Kropek na prezent noworoczny dostał nowe, przezroczyste kierunki boczne. Świeci przepięknie! Tylko halogenik jeszcze poprawimy, bo się nam ostatnio popsuł. Ze strony formalnej wszystko elegancko - w Sylwestra odebrałam "twardy" dowód i już tip top wszystko załatwione. Kropek jest mój. Z cyklu "formalności" czas na identyfikator do wjazdu na Starówkę. Przyda się.

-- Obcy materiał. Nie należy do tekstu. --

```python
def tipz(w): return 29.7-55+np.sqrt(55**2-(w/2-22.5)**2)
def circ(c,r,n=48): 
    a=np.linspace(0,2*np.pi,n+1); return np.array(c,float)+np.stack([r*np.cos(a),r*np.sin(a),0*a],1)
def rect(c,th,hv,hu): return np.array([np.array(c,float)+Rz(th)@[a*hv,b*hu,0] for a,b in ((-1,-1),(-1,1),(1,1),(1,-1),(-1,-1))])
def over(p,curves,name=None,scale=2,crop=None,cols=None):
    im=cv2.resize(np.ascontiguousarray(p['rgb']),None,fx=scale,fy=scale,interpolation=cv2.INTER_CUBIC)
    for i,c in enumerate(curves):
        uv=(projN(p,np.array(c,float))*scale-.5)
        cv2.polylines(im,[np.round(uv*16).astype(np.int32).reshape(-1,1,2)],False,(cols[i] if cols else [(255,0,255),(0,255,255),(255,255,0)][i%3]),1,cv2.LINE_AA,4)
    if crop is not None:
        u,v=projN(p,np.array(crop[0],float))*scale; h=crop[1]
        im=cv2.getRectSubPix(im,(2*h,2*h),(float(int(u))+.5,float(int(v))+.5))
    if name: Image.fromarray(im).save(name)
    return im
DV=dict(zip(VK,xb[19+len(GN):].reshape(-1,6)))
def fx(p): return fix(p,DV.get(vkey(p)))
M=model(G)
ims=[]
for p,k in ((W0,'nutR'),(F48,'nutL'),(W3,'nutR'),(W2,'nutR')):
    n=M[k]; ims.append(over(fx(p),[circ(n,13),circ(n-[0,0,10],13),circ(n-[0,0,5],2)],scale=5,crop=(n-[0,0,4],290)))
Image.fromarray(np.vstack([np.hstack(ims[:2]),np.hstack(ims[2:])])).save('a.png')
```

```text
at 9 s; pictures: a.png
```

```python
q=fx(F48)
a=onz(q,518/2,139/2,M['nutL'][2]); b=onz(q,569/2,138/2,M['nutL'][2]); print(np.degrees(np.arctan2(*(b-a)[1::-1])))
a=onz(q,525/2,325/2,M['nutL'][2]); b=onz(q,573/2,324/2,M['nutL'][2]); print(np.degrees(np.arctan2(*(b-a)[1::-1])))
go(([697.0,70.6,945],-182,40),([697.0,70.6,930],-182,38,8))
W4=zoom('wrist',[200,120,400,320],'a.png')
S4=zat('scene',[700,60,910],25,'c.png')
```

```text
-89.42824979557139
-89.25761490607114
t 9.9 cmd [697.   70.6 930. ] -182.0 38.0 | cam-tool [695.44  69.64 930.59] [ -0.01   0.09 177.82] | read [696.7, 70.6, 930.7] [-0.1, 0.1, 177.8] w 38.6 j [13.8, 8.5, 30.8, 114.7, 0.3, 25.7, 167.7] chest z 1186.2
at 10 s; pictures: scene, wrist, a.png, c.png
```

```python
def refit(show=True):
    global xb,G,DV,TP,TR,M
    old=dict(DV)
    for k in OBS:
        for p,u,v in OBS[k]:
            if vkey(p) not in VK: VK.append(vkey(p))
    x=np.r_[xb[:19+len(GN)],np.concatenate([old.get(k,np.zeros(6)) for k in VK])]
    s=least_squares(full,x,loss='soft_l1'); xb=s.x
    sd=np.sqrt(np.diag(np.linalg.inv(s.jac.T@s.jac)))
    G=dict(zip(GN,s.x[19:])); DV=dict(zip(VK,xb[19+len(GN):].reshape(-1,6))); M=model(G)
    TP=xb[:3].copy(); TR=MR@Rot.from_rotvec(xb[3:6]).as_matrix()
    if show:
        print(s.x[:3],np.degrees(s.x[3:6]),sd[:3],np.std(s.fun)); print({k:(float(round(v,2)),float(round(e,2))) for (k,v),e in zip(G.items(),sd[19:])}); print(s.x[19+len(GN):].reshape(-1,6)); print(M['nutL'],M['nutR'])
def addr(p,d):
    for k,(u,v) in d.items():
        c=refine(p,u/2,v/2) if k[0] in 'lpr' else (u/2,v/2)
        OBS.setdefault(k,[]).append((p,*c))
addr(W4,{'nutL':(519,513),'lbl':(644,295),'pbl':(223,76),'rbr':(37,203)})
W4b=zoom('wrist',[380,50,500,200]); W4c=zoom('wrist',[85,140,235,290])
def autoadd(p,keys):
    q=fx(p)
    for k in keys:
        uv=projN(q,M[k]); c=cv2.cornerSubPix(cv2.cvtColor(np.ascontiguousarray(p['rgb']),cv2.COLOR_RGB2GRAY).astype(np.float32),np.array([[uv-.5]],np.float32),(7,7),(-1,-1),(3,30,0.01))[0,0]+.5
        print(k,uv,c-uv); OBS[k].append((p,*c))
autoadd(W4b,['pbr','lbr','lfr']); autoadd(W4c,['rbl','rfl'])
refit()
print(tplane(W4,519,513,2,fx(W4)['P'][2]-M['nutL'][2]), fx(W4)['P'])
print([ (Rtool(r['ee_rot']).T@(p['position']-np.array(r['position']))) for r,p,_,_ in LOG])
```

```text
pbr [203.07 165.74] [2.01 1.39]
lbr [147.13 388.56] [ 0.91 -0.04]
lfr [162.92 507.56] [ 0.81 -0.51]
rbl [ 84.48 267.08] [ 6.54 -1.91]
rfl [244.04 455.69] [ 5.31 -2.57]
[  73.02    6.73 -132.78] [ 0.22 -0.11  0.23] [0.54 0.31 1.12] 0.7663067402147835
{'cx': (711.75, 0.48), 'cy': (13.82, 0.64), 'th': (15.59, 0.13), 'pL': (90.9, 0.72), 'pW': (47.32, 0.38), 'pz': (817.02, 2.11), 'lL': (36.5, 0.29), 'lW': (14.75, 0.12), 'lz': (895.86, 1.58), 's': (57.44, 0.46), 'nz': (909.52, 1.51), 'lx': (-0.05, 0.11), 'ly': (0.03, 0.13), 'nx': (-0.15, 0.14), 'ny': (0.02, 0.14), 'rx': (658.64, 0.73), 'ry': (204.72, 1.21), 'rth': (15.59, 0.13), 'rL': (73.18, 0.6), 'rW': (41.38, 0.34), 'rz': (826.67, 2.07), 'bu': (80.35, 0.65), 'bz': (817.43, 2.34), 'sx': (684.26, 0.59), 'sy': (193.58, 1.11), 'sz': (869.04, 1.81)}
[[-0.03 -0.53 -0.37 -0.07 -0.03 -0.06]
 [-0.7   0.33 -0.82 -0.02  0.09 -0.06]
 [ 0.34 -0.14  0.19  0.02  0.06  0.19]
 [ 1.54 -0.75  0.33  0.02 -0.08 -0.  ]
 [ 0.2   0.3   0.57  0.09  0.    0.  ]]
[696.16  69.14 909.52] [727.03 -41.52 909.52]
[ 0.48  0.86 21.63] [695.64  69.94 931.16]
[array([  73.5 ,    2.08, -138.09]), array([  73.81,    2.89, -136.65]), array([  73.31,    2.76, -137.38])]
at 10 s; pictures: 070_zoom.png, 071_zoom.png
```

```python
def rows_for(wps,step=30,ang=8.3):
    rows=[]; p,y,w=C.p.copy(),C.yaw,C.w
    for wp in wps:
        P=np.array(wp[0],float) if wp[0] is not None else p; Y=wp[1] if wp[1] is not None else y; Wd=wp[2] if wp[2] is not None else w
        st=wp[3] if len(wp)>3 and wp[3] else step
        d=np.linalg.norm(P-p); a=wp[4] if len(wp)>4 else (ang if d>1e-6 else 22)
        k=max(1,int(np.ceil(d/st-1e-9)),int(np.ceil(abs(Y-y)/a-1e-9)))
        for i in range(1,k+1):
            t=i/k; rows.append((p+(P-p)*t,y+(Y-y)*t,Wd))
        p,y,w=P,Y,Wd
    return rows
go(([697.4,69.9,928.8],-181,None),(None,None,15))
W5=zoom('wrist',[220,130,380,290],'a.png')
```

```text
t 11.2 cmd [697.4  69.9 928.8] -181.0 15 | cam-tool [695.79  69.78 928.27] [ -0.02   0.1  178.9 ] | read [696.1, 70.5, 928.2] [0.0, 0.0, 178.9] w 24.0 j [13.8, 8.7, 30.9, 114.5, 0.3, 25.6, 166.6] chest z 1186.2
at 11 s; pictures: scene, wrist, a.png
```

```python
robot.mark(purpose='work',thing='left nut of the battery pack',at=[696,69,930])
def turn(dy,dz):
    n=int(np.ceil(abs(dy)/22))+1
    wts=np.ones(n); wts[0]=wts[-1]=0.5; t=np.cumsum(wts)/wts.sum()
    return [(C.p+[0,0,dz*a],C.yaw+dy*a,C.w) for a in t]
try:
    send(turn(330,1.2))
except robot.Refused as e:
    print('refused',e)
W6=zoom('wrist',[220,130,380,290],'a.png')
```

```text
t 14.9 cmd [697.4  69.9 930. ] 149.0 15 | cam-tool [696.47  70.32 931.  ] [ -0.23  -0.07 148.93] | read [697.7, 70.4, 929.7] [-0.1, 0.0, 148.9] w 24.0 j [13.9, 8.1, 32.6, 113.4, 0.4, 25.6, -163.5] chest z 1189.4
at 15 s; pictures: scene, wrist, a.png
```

Nie wierzę ani nie zakładam sobie żadnych postanowień noworocznych. Tak z zasady i reguły. A plan można zmienić. Więc przyjmijmy, że można by sobie wyznaczyć nowe cele, stare zreedytować i rozwinąć żagle. Akurat fakt, że właśnie teraz jest przełom roku, jest zupełnie przypadkowy i ma się nijak do podejmowanych decyzji. Albo mi się tak po prostu wydaje. Tam, gdzie się da - to się zdecyduję. O, dziś już się zdecydowałam. W poniedziałek będę znowu decydować. Ażeby tak ze wszystkim się dało - po prostu zadecydować..
Działanie pierwsze: lepszy wróbel w garści, niż gołąb na dachu.
Działanie drugie: waść kończ, coś zaczęła.
Działanie trzecie: serce nie sługa, a rozum ucisz.